La presidenta de Abuelas de Plaza de Mayo, Estela de Carlotto, volvió a posicionarse con firmeza en la previa del 24 de marzo al afirmar que la construcción de la memoria colectiva “trasciende a los gobiernos de turno” y cuestionar la postura del Ejecutivo nacional frente a los crímenes de la última dictadura.
En declaraciones televisivas, la referente de derechos humanos fue categórica: “El Gobierno no es el dueño de las cosas que puede negar o aceptar”, sostuvo, en alusión al debate actual sobre las políticas de memoria y las interpretaciones del pasado reciente. En ese sentido, remarcó que el “Nunca Más debe ser una realidad, no un deseo”, reforzando el carácter irrenunciable de los consensos construidos en torno a los derechos humanos en Argentina.
Carlotto también apuntó contra la gestión del presidente Javier Milei, a la que acusó de mostrar una “frialdad social” frente a las consecuencias del terrorismo de Estado.
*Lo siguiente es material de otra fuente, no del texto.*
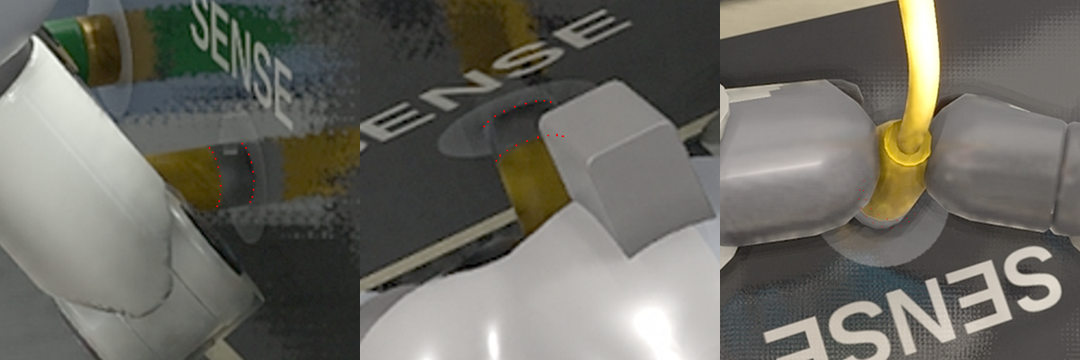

Según expresó, la falta de acompañamiento institucional debilita el proceso de memoria, verdad y justicia que se viene desarrollando desde el retorno de la democracia.
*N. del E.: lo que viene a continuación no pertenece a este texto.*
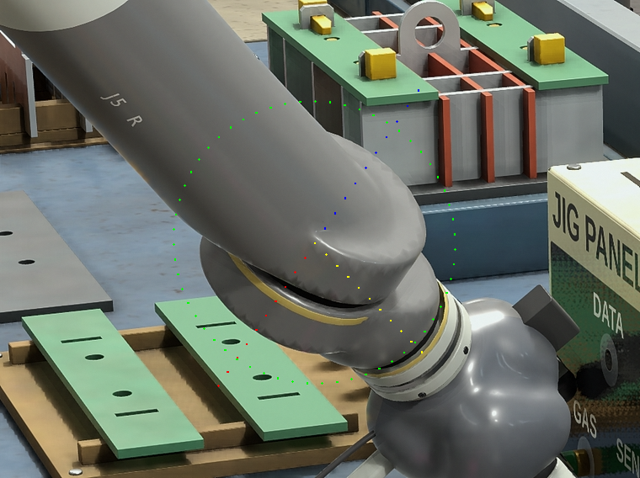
En esa línea, advirtió que la historia argentina permanece “incompleta” debido al pacto de silencio que aún sostienen muchos de los responsables de los crímenes de lesa humanidad, lo que dificulta avanzar en la reconstrucción plena de lo ocurrido.
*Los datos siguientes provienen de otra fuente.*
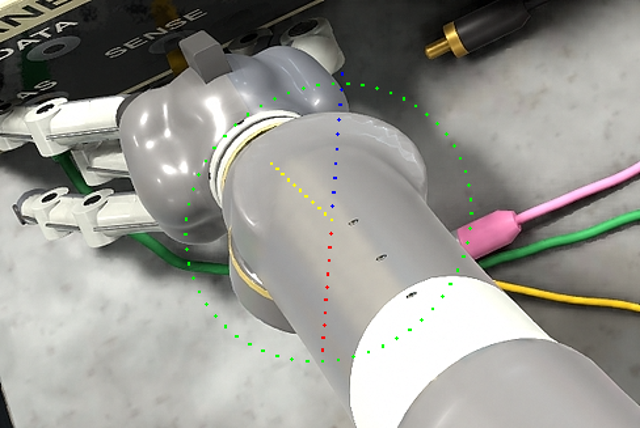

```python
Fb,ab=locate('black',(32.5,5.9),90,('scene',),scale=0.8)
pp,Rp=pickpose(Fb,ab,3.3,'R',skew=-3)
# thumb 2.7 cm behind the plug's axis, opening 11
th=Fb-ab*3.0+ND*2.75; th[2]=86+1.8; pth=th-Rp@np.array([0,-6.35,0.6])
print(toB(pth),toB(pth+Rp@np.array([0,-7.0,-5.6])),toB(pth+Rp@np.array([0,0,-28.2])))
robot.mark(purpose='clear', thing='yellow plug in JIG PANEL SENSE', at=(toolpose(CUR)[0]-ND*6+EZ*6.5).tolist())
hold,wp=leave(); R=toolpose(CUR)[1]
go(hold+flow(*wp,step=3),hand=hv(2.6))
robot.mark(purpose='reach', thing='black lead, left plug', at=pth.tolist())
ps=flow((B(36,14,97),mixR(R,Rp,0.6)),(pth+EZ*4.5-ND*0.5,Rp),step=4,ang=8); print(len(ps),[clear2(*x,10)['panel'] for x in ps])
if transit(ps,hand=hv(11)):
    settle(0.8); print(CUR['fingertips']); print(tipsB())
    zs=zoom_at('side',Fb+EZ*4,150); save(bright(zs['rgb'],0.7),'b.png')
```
De cara a una nueva conmemoración del Golpe de Estado de 1976, la titular de Abuelas convocó a que la movilización sea masiva y federal, y se transforme en “un movimiento general de todo el país”, en defensa de los valores democráticos.
Avances en la búsqueda de verdad
Durante la entrevista, Carlotto también destacó los recientes avances en las investigaciones judiciales, en particular la identificación de restos de 12 personas desaparecidas en La Perla, uno de los principales centros clandestinos de detención que funcionaron durante la dictadura.
Si bien reconoció que el paso del tiempo juega en contra —sobre todo por la muerte de muchos represores—, insistió en que “la búsqueda de la verdad no se detiene” y valoró el trabajo sostenido de los equipos forenses y judiciales.
Asimismo, explicó el profundo impacto que estos hallazgos tienen para las familias: “Una cosa es saber que ha muerto y otra poder llevar unas flores a un cementerio”, señaló, subrayando la importancia simbólica y emocional de poder cerrar procesos de duelo que llevan décadas abiertos.
Identidad, memoria y compromiso
Por último, Carlotto reafirmó el eje histórico de la lucha de Abuelas: la restitución de identidad de los nietos apropiados durante la dictadura. “El silencio para nosotros no existe; es vivir y buscar a los nietos”, expresó.
En un contexto atravesado por tensiones políticas y debates sobre el pasado reciente, la referente insistió en la necesidad de sostener políticas públicas activas en derechos humanos y advirtió que la sociedad argentina no desea volver a escenarios de violencia que ya forman parte de su historia.
De este modo, sus declaraciones se inscriben en una fecha cargada de simbolismo, en la que miles de personas volverán a movilizarse en todo el país para reafirmar un compromiso colectivo que, a 50 años del golpe, sigue vigente: memoria, verdad y justicia.